Because the wine we bought in Portland didn’t go as far as we’d hoped, it was a bit of luck to stumble into this excellent Rockport Harbor wine shop in an ivy-covered mansion on the outskirts of town. (Beware that the staff will likely talk you into a nicer bottle than the one you walked in for, but you’ll thank them later.)

Old Town

Old Town Canoe Factory

(Stinson Carter)

I’ve been paddling Old Town canoes since I was a kid at summer camp in 1980s North Carolina. So, the name Old Town has a certain resonance within my memories before I even got to the town it’s named for. The new Old Town Canoe facility is shared with sister brands such as Hummingbird and Jetboil, and the factory floor, where Old Town canoes and kayaks are made, is a thing to behold—think Willy Wonka does watercraft. Barrels of colored plastic beads and giant steel molds where the plastic is heated into ship shape, so to speak. Johnson Outdoors’ Marketing Director Ryan Lilly—and my fly fishing partner for the day—showed me a large, ancient wooden filing cabinet filled with cards for every old wooden canoe they’ve sold, stretching back a hundred years.  

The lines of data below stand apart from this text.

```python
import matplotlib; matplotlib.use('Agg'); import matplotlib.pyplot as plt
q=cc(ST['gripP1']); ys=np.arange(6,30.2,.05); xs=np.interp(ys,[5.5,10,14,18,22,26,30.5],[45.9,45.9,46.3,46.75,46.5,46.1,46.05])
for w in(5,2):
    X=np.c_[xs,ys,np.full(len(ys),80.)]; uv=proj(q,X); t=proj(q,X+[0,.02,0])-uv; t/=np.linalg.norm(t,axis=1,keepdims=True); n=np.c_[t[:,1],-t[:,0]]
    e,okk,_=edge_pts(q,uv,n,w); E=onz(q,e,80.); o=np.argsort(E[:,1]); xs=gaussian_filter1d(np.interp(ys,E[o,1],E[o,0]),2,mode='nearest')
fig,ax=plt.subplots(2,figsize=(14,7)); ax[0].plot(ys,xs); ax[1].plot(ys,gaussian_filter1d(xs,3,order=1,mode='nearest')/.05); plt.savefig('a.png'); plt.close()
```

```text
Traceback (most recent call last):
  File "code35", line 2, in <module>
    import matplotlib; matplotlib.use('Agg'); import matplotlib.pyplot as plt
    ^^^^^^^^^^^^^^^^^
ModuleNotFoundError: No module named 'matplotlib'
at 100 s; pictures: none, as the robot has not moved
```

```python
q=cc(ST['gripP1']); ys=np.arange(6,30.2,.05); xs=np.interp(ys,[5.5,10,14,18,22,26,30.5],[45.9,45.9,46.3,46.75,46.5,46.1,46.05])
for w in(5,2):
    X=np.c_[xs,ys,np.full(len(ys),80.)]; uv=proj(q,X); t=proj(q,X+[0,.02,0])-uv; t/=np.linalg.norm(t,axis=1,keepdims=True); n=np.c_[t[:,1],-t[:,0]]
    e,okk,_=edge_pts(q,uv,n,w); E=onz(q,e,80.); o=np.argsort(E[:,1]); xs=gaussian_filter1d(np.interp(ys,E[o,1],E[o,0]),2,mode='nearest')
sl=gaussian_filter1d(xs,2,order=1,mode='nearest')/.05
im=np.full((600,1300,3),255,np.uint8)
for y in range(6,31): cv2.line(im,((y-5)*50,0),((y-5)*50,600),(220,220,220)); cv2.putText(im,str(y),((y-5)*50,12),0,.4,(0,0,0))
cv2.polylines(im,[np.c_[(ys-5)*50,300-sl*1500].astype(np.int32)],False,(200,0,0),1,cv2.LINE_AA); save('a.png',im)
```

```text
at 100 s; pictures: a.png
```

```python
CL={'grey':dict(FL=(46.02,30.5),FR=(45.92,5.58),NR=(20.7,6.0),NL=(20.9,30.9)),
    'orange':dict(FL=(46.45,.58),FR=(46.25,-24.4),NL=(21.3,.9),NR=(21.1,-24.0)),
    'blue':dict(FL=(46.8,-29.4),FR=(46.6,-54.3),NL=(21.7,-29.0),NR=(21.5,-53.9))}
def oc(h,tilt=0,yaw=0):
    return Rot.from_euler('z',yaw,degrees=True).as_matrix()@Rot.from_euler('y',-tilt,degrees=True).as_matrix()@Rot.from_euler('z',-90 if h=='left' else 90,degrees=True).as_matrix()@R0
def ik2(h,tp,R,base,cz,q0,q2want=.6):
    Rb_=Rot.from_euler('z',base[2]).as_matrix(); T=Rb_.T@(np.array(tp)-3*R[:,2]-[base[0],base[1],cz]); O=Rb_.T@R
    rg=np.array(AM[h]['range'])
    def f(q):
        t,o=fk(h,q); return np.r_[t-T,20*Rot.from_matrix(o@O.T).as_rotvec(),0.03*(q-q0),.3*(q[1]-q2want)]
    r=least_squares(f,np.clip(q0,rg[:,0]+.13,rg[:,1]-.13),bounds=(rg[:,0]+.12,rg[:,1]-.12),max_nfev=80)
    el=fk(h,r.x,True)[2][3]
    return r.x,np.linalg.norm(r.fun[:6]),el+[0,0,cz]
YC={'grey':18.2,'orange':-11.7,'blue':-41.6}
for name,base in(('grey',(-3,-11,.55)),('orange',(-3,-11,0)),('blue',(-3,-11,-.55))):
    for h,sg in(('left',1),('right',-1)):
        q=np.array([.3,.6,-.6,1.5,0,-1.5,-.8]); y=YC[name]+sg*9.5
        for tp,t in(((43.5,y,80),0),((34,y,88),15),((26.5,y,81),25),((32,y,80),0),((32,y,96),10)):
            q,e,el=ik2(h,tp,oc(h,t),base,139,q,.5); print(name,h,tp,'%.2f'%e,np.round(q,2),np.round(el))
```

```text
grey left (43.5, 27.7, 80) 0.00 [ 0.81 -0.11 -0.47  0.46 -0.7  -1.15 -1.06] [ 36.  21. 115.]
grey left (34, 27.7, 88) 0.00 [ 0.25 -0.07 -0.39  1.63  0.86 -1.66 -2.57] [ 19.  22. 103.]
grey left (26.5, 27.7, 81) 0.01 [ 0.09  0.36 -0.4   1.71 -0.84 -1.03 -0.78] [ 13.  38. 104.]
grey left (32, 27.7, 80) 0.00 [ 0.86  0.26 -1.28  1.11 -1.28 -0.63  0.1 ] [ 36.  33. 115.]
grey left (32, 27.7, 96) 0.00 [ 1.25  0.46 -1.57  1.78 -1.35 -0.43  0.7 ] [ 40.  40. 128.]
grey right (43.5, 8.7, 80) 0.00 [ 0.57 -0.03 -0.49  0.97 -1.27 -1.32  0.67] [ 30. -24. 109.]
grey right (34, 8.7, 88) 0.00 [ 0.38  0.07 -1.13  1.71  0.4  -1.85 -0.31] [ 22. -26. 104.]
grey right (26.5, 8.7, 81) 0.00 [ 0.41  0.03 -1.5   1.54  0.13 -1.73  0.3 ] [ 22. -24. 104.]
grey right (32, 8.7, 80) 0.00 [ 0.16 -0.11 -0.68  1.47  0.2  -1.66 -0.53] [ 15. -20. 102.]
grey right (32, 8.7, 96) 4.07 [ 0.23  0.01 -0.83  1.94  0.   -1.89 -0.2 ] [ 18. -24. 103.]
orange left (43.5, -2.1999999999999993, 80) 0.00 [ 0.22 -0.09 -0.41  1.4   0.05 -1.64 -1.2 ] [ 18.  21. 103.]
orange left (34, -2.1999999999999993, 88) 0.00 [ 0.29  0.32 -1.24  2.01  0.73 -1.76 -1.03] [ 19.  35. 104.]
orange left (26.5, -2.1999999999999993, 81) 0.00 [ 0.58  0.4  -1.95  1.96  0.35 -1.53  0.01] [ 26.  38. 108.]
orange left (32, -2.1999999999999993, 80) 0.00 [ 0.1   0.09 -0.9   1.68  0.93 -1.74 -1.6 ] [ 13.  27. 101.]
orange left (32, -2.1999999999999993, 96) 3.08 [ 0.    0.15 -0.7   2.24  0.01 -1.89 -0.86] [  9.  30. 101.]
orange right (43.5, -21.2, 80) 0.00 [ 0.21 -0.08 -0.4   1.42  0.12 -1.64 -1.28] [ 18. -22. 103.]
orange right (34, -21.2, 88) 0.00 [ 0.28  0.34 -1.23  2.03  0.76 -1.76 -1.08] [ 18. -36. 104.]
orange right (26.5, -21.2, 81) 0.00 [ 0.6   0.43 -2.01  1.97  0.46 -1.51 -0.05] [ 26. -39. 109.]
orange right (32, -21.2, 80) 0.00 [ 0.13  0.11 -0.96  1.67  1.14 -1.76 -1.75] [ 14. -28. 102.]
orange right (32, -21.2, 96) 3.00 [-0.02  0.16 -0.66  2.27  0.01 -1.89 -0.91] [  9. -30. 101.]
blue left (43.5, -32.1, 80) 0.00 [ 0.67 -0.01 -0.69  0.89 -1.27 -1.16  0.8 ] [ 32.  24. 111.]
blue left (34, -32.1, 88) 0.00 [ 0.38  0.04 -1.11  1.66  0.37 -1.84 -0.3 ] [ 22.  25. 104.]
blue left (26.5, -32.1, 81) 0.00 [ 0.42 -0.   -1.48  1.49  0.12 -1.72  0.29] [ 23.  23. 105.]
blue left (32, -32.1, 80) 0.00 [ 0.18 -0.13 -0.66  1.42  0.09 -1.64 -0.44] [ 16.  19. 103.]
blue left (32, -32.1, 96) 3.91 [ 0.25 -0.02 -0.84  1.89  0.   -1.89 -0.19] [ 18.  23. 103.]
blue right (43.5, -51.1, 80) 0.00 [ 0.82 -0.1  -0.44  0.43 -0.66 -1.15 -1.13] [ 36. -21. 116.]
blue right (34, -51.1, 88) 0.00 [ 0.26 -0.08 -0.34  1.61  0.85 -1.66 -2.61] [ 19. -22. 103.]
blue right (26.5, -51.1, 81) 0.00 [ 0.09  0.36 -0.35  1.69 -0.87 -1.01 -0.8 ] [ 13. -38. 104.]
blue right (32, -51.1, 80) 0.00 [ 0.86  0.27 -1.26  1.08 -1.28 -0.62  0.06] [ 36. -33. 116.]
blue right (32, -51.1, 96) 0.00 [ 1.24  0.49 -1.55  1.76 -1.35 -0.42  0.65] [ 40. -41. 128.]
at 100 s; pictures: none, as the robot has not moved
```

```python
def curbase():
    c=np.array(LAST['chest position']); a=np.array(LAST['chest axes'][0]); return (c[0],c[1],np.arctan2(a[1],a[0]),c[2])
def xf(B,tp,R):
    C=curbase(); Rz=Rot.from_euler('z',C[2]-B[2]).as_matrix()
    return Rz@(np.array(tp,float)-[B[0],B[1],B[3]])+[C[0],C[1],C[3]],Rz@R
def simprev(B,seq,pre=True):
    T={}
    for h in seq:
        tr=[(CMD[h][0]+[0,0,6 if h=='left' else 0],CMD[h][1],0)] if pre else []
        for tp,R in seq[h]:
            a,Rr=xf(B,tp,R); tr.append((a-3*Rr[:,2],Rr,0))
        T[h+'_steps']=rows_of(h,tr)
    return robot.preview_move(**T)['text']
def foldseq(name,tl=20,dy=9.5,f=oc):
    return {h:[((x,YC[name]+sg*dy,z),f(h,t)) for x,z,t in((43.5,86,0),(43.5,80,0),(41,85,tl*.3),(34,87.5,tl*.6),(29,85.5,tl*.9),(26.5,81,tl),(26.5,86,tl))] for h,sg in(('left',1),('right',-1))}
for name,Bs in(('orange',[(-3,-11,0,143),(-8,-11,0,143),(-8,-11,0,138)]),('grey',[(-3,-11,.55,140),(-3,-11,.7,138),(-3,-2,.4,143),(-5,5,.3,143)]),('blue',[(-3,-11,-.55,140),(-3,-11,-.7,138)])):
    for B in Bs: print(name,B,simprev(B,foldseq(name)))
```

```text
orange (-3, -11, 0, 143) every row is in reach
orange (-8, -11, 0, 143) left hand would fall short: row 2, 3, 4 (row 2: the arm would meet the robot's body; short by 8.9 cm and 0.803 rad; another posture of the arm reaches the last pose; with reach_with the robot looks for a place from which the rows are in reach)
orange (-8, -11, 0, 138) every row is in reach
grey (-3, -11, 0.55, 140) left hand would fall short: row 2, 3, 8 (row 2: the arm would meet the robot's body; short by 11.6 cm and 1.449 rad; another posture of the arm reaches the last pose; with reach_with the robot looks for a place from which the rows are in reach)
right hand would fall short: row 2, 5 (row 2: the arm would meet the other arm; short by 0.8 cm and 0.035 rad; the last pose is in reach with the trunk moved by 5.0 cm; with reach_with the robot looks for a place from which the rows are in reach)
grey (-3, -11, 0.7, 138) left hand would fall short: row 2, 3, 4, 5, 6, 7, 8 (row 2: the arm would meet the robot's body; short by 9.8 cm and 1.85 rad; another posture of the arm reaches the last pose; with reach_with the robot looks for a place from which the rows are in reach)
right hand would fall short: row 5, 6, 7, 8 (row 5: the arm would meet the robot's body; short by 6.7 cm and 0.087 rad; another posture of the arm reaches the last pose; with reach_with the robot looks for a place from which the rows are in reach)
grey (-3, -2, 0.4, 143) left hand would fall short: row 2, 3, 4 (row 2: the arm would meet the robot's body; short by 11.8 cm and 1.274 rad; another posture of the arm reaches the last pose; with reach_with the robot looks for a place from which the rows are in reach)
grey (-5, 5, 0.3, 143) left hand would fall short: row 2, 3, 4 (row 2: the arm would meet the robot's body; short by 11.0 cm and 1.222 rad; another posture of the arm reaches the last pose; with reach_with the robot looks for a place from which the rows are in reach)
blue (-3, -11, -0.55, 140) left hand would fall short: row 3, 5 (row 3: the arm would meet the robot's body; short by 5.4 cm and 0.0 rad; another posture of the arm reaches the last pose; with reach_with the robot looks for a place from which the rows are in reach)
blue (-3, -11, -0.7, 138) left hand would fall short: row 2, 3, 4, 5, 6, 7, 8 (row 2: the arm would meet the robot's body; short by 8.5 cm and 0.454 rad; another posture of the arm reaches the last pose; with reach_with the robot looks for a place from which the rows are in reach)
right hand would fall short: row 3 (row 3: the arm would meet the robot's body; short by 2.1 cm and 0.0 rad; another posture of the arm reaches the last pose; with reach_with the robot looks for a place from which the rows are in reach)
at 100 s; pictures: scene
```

I had never been fly fishing from a kayak before, and the idea intimidated me. Turns out my definition of “kayak” needed an update. What Lilly trailered to the Penobscot was a pair or Old Town Autopilot kayaks, which not only eliminate the need to paddle, but have a GPS anchor system that will lock you in place so you can ignore everything but your casting. Traversing the lake with a quiet electric motor doesn’t interrupt the vibe or scare the fish, and I caught several small mouth bass on the Maine Fly Rod, and the fight they put up is a lot of fun. 

Waterville

Lockwood Hotel

Unlike the coast of Maine, which is clustered with cute inns, the inland areas of the state are another story. Heading south from Bangor via the inland route is stunningly beautiful in terms of nature, but you have to choose your overnight accommodations wisely. The Lockwood Hotel is part of Charlestowne Hotels, which I know because it’s based in my hometown of Charleston, so I knew any property of theirs would be a good bet. The hotel’s restaurant, Front & Maine, is the kind of place where you’d get your visiting parents to bring you if you were a student at nearby Colby College. Both the cuisine and the cocktails were top notch, and the service was chummy but also precise. Our room had a view of the Kennebec River, which is as wide and dramatic here as the Mississippi. 

Kennebunkport

(Hidden Pond)

For our final night in Maine, we wanted something special, and Hidden Pond has special to spare. A luxury resort made up of cabins and houses in the woods near Kennebunkport, just checking in made us regret that we only had one night to spend there. Our cottage in the woods had a large and fully stocked kitchen, and a screen porch for polishing off our last bottle of wine later that night. We had lunch poolside under a canopy of trees by the main lobby building, then the kids got into tie-dying shirts in a vegetable garden shed. We managed to get a coveted reservation at Earth at Hidden Pond, which is open to the public and very hard to get into. Dinner at Earth was superb, with smothering service, garden-garnished cocktails, and a farm-to-table menu rivaling any Northern California haute cuisine. But book ahead, book very ahead. We only spent one night at Hidden Pond, but many months later my kids still ask to go back—and ask for it by name.